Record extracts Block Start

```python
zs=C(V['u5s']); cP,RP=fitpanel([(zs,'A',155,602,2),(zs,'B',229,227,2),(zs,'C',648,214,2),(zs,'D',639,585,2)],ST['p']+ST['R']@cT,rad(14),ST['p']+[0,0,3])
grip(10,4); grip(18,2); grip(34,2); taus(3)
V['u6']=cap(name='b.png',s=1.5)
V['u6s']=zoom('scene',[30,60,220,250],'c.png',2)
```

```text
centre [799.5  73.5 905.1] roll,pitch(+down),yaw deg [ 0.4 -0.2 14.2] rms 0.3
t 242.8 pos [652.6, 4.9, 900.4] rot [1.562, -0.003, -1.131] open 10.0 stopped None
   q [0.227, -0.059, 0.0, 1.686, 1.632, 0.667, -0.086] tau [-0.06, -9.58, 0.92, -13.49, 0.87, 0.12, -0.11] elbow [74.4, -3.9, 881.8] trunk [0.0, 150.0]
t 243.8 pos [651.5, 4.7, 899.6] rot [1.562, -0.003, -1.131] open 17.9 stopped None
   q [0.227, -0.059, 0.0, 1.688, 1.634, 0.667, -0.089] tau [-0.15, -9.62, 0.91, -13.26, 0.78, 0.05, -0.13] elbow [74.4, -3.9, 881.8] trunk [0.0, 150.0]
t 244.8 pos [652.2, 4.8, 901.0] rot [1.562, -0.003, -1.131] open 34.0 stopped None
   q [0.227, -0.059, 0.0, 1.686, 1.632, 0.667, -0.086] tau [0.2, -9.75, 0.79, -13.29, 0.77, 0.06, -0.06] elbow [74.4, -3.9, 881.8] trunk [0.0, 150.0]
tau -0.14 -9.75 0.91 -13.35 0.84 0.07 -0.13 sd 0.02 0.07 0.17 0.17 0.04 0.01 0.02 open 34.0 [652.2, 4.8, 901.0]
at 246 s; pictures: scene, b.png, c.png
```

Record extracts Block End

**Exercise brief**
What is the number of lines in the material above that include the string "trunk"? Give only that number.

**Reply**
3